No caso das vacinas, embora o código de ética esteja bem estabelecido para a fase de desenvolvimento no que diz respeito aos ensaios clínicos, existe uma lacuna total em relação à sua distribuição, como pudemos constatar ao assistir o desenrolar da guerra das vacinas, como resultado da competição entre os países ricos por sua aquisição antecipada.

O acelerado processo de apropriação do conhecimento científico se traduz no crescente patenteamento dos produtos da ciência em todos os processos que são utilizados para o seu desenvolvimento – e na apropriação intelectual da própria vida, por empresas da chamada biologia sintética.
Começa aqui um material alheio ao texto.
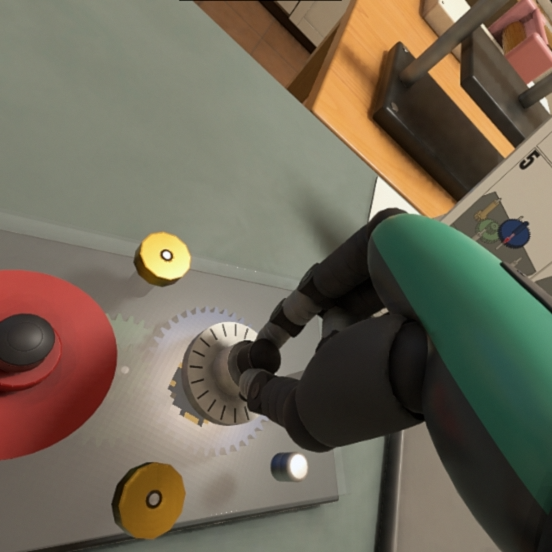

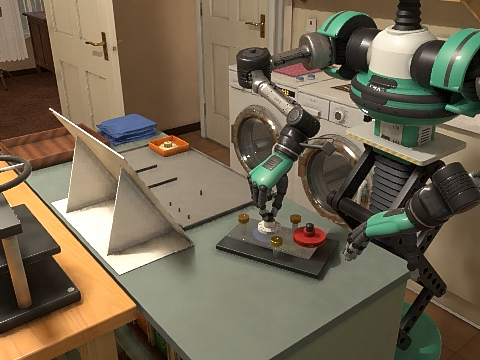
A evolução do direito internacional de patentes, como a do mercado editorial, tem gerado um cenário de preços exorbitantes, oligopólios empresariais e desigualdade de acesso.

A reação social à ciência durante a pandemia

Outra questão que acelerou a crise da covid-19 tem a ver com a transformação das fontes de autoridade científica, que tradicionalmente emanam de mecanismos e instituições como a revisão por pares ou os reconhecimentos concedidos por academias científicas.
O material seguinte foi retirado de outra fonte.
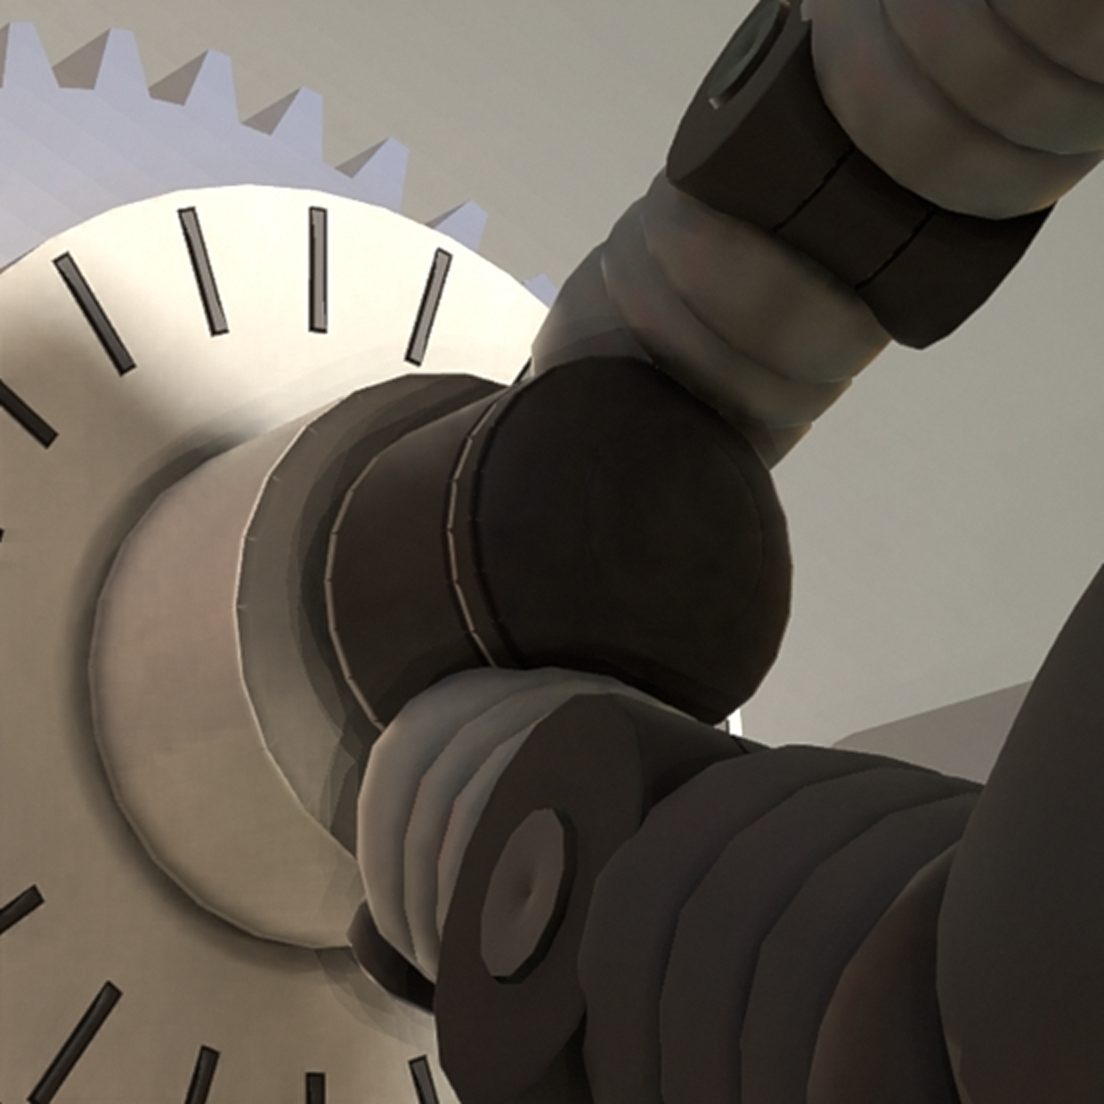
Por um lado, o esvaziamento de autoridade desses mecanismos e instituições herdados está ocorrendo em decorrência da tendência crescente, interna à própria ciência, de ir diretamente ao público promover diferentes programas de pesquisa, em meio à concorrência por conseguir financiamento.

Por sua vez, a acessibilidade aos resultados da ciência, somada à crise dos mecanismos tradicionais de legitimação, ampliou as fontes consideradas legítimas, ao agregar novos atores que geram opinião científica nas redes sociais.

Por outro lado, a legitimidade do conhecimento acumulado por mecanismos tradicionais de autoridade também é abalada pelos ataques externos do movimento anticientífico, que experimentou uma nova reencarnação graças às teorias conspiratórias e negativas surgidas durante a pandemia, e promovidas através das próprias redes.

Vimos como o movimento anticientífico condensa a dimensão sociopolítica da ciência em agentes políticos ou empresariais concretos (Bill Gates, tecnologia 5G), quando ninguém mais parece querer denunciar publicamente os efeitos devastadores da mercantilização da ciência e da tecnologia.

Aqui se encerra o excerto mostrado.